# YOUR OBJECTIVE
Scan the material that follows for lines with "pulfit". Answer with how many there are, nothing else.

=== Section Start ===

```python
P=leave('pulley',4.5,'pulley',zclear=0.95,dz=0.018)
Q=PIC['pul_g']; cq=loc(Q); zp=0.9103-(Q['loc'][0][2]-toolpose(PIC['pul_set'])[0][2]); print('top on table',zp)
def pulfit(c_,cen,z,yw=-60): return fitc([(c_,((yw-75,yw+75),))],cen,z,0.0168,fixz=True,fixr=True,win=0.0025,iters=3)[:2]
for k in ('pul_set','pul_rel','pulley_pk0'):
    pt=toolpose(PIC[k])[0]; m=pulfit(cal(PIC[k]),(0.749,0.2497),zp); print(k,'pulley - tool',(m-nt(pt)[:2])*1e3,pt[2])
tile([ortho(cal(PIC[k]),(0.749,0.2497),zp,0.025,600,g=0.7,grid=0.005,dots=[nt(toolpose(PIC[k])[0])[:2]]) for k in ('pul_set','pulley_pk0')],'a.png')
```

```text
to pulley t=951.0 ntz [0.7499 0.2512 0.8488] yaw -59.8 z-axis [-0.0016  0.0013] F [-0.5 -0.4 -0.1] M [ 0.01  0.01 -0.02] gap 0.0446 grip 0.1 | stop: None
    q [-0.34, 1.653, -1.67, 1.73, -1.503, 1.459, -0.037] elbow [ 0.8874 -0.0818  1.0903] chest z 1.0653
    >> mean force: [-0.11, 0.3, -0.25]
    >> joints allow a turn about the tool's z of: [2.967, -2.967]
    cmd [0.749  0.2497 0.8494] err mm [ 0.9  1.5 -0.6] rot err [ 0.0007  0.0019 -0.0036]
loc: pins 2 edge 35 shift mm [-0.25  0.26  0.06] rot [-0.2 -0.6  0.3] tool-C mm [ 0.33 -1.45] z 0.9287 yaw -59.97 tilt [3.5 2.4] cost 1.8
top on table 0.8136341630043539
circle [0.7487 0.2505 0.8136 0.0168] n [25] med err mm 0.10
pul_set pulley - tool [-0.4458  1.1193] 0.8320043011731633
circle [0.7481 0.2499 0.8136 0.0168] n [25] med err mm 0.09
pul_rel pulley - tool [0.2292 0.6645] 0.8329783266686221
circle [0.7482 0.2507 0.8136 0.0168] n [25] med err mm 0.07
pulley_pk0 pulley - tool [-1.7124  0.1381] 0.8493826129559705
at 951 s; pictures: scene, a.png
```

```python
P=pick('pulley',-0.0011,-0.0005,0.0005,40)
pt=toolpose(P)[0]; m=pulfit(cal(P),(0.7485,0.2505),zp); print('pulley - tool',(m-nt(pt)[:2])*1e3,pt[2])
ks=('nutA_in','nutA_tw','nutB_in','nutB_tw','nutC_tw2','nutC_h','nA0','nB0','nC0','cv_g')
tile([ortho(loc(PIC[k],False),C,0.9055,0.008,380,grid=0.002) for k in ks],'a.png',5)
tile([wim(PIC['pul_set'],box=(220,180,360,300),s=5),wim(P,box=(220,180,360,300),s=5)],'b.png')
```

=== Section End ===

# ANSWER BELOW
3